Before I go into my problem for which I require diagnosis, let me explain my situation. My grandmother mothered seven children: six girls and one boy. Being very much a lady of her generation, she had certain ideas about what men do and what women do. Cooking was not on her list of "what men do". I once heard my uncle protest when she accused him of being hopeless in the kitchen because she had taught all of her daughters how to cook but not him.
Because of family history and complicated circumstances, it was my grandmother who brought me up. Having learnt a lot from having brought up seven children, she modified her ideas slightly and I am very, very garteful to her that I know how to do most things to take care of myself in and around the home. However, a man in a pinny in the kitchen is still an image with which I doubt she will ever be comfortable.
Over the past 18 months or so, for various reasons, I have had much spare time on my hands, and have decided to teach myself various things. Among them have been calligraphy (at which I am still useless), the process of copy-editing and proof-reading, and, most recently, cooking.
What has spurred me on in the last venture has been my recent exposure to the delightful goodies that my eastern European fellow-parishioners prepare whenever we have a parish bring'n'share lunch. I have acquired uite a few recipes and have managed following many of them with some considerable success. My pride and joy were the Bulgarian stuffed peppers - more paprika next time, though, I think.

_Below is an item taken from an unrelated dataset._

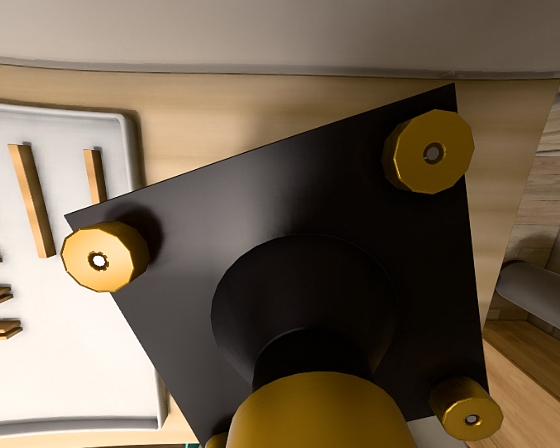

However, one thing that keeps disappointing me is cake. I baked English soul cakes a few weeks back and was very pleased with the biscuit-like result, (which is actually what they're supposed to be like, I'm told). However, my pineapple upside-down cake keeps failing miserably and I would be very grateful if somebody were to offer a suggestion as to why this may be.

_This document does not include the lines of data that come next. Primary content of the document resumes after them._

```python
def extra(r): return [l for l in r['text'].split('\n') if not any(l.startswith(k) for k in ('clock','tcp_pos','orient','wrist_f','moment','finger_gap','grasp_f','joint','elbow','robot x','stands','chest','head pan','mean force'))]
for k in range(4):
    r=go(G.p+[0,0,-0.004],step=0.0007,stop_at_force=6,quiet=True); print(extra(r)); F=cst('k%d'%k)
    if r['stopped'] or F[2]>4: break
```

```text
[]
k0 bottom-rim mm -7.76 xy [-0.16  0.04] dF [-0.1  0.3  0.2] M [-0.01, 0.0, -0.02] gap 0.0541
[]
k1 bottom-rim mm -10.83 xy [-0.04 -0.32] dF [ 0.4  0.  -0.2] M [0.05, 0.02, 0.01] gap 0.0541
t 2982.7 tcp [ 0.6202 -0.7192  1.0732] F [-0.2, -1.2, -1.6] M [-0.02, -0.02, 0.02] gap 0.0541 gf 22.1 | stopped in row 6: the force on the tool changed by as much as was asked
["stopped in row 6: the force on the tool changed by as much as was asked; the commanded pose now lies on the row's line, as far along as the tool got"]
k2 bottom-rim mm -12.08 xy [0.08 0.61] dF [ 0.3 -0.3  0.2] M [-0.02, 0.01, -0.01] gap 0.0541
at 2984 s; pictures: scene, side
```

Here are the ingredients as they were given to me:
4 eggs 1 cup sugar 1/2 cup butter 1 cup milk 3-4 cups flour vanilla essence 1 tin sliced pineapples
I creamed my butter and sugar after allowing the butter to reach room temperature for a couple of hours. That all turned out nice and fluffy. I added the vanilla essence, and the my flour and eggs, and then the other ingredients. The mixture consistency was a thick fluid rather than a solid bread-type dough, if you know what I mean. In addition to the above, I added the juice from the pineapple tin for flavour (please don't tell me off for using tinned pineapple). I baked it in a pre-heated oven at gas mark 4 for about 30-40 minutes.
The first time I did it, it was fine. It turned out rather light and was very tasty. I was delighted with the result. The second time I tried it, it was nasty. A knife came out of the middle clean but the cake was extremely heavy. While it had baked all the way through, it was extremely heavy and, after I had the first slice, by the time it had cooled down it had turned rock solid. I could have sold it to a construction firm and perhaps made a fair amount of money on a new style of building block. I went meticulously over everything that I had done and it turned out that I had got confused about the conversion of the measurements (the recipe had been supplied to me with measurements in cups, which is completely foreign to me. I had looked up the conversions the first time round but the second time I did it from memory).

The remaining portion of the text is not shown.